Таковы генеалогические истоки Осипа Мандельштама. И еще один знаменательный штрих — в 20-летнем возрасте, 14 мая 1911 года, поэт крестился в методической кирхе города Выборга. Другими словами, принял христианство в малораспространенной в России протестантской конфессии.
И гораздо глубже бреда
Воспаленной головы
Звезды, трезвая беседа,
Ветер западный с Невы,
— строки 1913 года. Приводить другие? Значит, поддаться очарованию Осипа Эмильевича и цитировать строки за строками: «Где милая Троя?..», «Соборы вечные Софии и Петра…», «Ассирийские крылья стрекоз…», и это — «Век мой, зверь мой, кто сумеет / Заглянуть в твои зрачки…» Вот этот век, «век-волкодав», и кинулся на плечи Мандельштама. Он это четко себе представлял:
Мы живем, под собою не чуя страны,
Наши речи за десять шагов не слышны,
А где хватит на полразговорца,
Там припомнят кремлевского горца.
Его толстые пальцы, как черви, жирны,
И слова, как пудовые гири, верны,
Тараканьи смеются глазища,
И сияют его голенища.
А вокруг него сброд тонкошеих вождей,
Он играет услугами полулюдей.
Кто свистит, кто мяучет, кто хнычет,
Он один лишь бабачит и тычет.
Как подкову, дарит за указом указ —
Кому в пах, кому в лоб, кому в бровь, кому в глаз.
Что ни казнь у него — то малина,
И широкая грудь осетина.
Написано это в ноябре 1933-го. 13 мая 1934 года Мандельштам был арестован. Последовала воронежская ссылка. Новый арест в ночь с 1 на 2 мая 1938-го. И… Как там у Мандельштама? «А флейтист не узнает покоя…» «Флейтисту» уготовили смерть в 47 лет.
Той же росписи новые раны —
Неоконченной вечности мгла.
А какой был зажигательный, жизнелюбивый поэт-флейтист! Прочитайте «Стихи о русской поэзии» —
Дай Языкову бутылку
И подвинь ему бокал.
Я люблю его ухмылку,
Хмеля бьющуюся жилку
И стихов его накал.
Гром живет своим накатом —
Что ему до наших бед?
И глотками по раскатам
Наслаждается мускатом
На язык, на вкус, на цвет.
(4 июля 1932)
Судьба Осипа Мандельштама трагична в контексте темы «Художник и власть». Свободолюбивый Мандельштам никак не смог вписаться в систему режима. Вписался другой поэт — Владимир Маяковский. Он бодро зашагал левой и заявил: «Очень правильная эта, наша советская власть». И еще: «Я себя советским чувствую заводом, вырабатывающим счастье». Бросился Владимир Владимирович «с небес поэзии» в коммунизм и… разбился. Флирт, заигрыванье с властью оказалось роковою игрою.

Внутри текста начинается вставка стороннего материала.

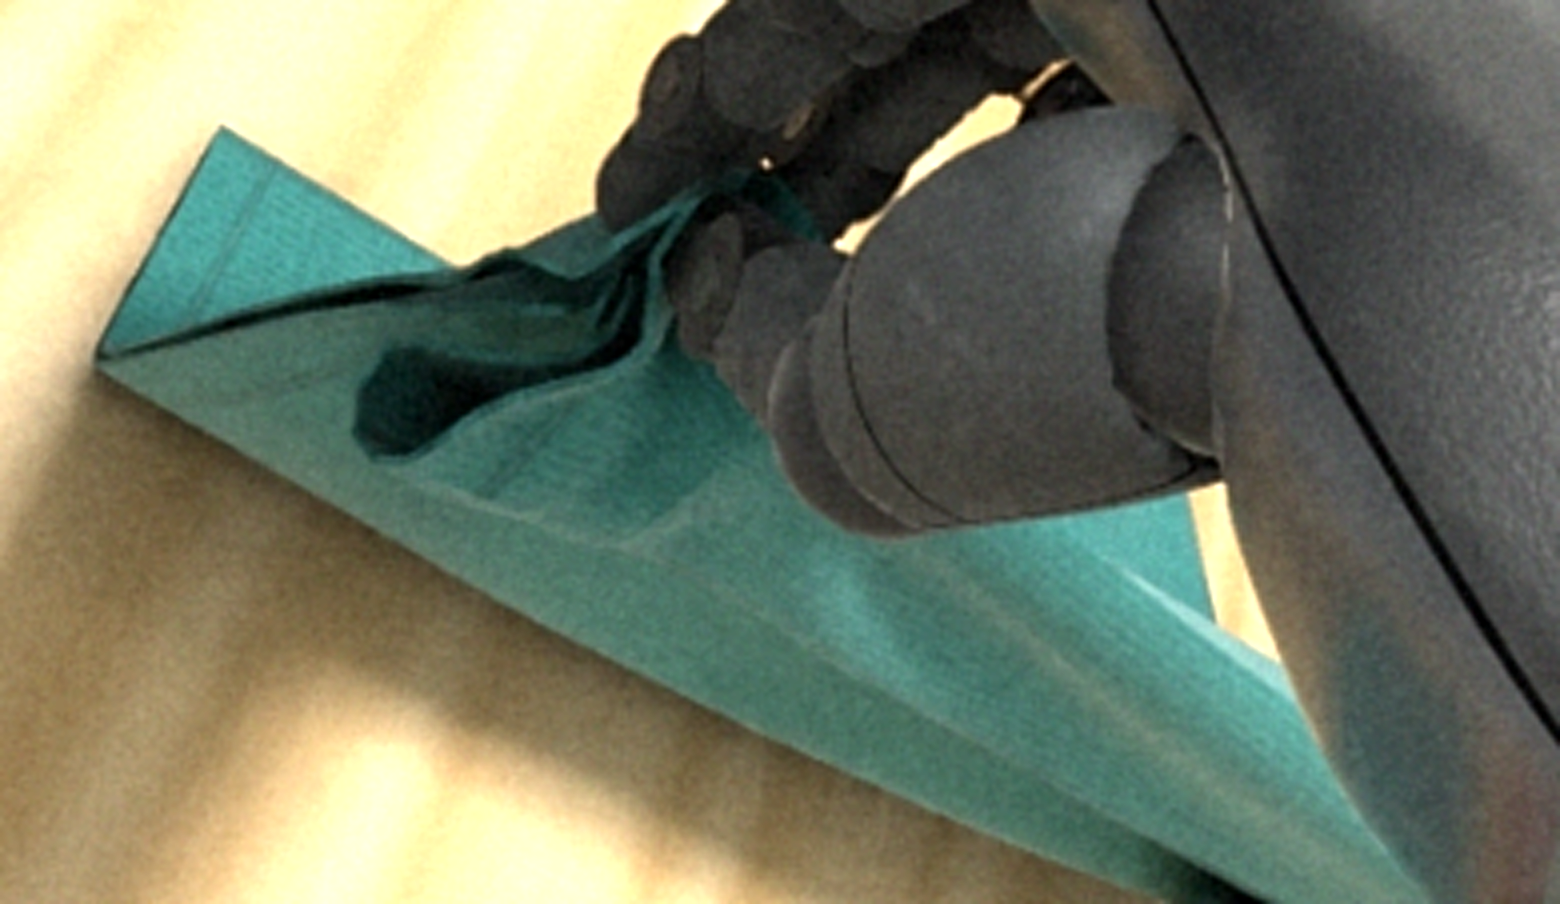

Известно, что Маяковский родился в грузинском селе Багдада и о себе говорил так:
Я — дедом казак,
другим — сечевик,
а по рожденью
грузин.
Отец поэта из вольных казаков Запорожской сечи, мать — из кубанских казаков. Словом, казак. Но оказался Маяковский не вольным, лихим казаком, а казаком служивым, «мобилизованным революцией». Да к тому же отчаянным патриотом:
Я хотел бы жить
и умереть в Париже,
Если б не было
такой земли —
Москва.
И, вообще, «у советских собственная гордость». С этой гордостью и пустил себе пулю в грудь.
У Маяковского осталась американская дочь Патрисия Томпсон, внешне очень похожая на поэта, такая же тяжелая и монументальная. О родстве с отцом Патрисия говорит: «Я была слишком мала, чтобы с ним общаться. Но я общаюсь с его генами, которые стали моими генами. У меня такое же сильное «эго», как у него» («Книжное обозрение», 2000, 25 апреля).

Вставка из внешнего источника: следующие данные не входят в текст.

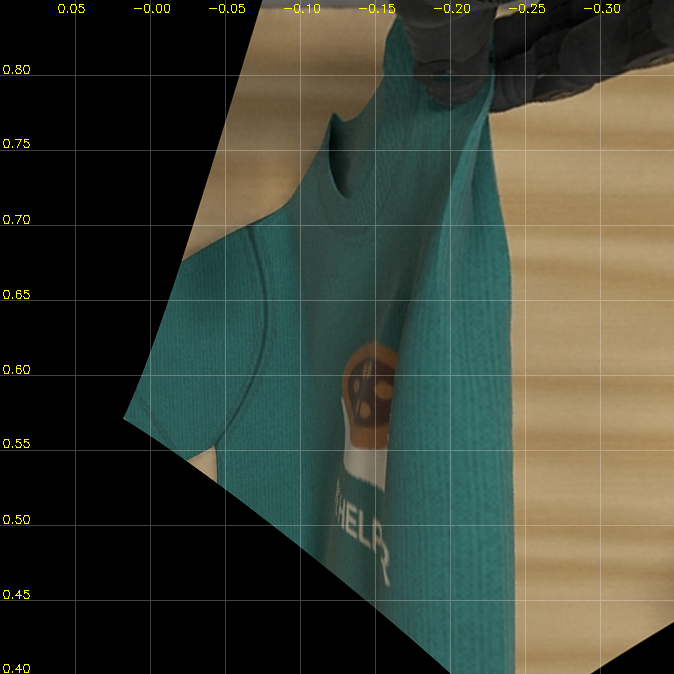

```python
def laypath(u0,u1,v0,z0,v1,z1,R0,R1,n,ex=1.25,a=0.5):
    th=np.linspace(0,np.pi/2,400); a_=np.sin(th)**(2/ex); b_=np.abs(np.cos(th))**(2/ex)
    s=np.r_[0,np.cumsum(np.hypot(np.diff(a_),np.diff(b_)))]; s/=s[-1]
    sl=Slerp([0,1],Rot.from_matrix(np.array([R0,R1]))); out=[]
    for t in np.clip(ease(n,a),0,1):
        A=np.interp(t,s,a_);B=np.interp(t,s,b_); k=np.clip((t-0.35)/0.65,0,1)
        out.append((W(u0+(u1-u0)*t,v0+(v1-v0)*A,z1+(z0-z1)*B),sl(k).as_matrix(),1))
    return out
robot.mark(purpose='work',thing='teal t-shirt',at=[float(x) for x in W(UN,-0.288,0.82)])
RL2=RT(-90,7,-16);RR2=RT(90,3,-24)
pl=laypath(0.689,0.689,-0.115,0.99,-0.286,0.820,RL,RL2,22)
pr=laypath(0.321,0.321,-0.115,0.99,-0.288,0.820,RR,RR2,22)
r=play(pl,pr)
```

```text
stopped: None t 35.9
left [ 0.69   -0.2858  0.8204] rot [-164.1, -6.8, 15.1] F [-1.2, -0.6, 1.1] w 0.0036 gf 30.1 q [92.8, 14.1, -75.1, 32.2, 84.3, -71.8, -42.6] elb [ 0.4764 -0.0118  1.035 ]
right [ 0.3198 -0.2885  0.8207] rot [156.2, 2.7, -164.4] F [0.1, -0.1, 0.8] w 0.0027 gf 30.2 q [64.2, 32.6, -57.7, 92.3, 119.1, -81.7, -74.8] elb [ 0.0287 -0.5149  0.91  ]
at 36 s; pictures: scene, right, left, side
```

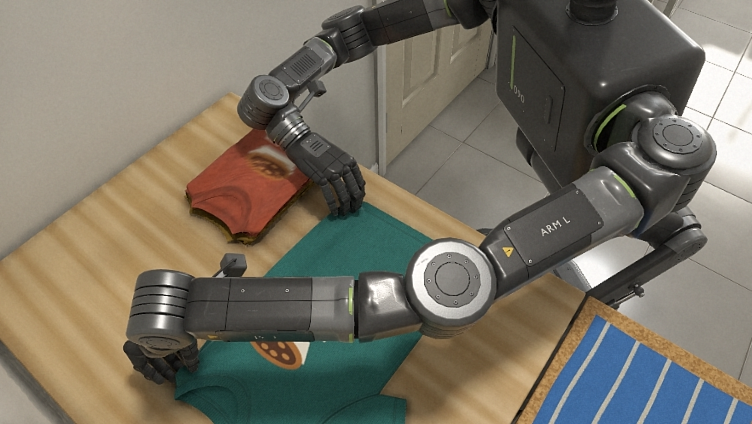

По алфавиту далее — Дмитрий Мережковский. Поэт, прозаик, критик, публицист, философ, литературно-общественный деятель. Его отец, Сергей Иванович, — потомок украинского рода Мережки, столоначальник и действительный тайный советник. Мать, Варвара Васильевна, урожденная Чеснокова, дочь управляющего канцелярией петербургского обер-полицмейстера. Словом, из хорошей состоятельной семьи. Еще в гимназии начал писать стихи, прослушав которые Достоевский сказал: «Слабо, плохо, никуда не годится. Чтобы хорошо писать, — страдать надо, страдать!»
Дмитрий Сергеевич в дальнейшем и страдал. Страдал за народ, за Россию (сборник статей «Больная Россия»), предупреждал в 1906 году о близящейся революции в статье «Грядущий хам». После прихода к власти большевиков не уставал призывать к борьбе с большевизмом как с абсолютным злом. «Большевизм никогда не изменит своей природы, как многоугольник никогда не станет кругом, хотя можно увеличить до бесконечности число его сторон… — писал Мережковский. — Основная причина этой неизменности большевизма заключается в том, что он никогда не был национальным, это всегда было интернациональное явление; с первого дня его возникновения Россия, подобно любой стране, была и останется для большевизма средством для достижения конечной цели — захвата мирового владычества».
Задолго до революционных вихрей Мережковский писал в стихотворении «Родина» (поэма «Конец века», 1891):
И все-таки тебя, родная, на чужбине
Люблю, как никогда я не любил доныне.
Я только здесь, народ, в чужой земле постиг,
Как, несмотря на все, ты — молод и велик, —
Когда припоминал я Волгу, степь немую
И песен Пушкина мелодию родную,
И вековых лесов величественный шум,
И тихую печаль малороссийских дум.
Я перед будущим твоим благоговею
И все-таки горжусь я родиной моею.
За все страдания еще сильней любя,
Что б ни было, о Русь, я верую в тебя!
Но потом пришел «грядущий хам». Мережковский с Зинаидой Гиппиус вынужден был уехать в эмиграцию. А там, в Париже, его пыталась достать карающая рука из Москвы, но, слава Богу, не успела дотянуться. Мережковский умер в своей постели. А вот Владимиру Нарбуту не повезло: его арестовали на родине в 37-м, и он погиб где-то в дальневосточном лагере.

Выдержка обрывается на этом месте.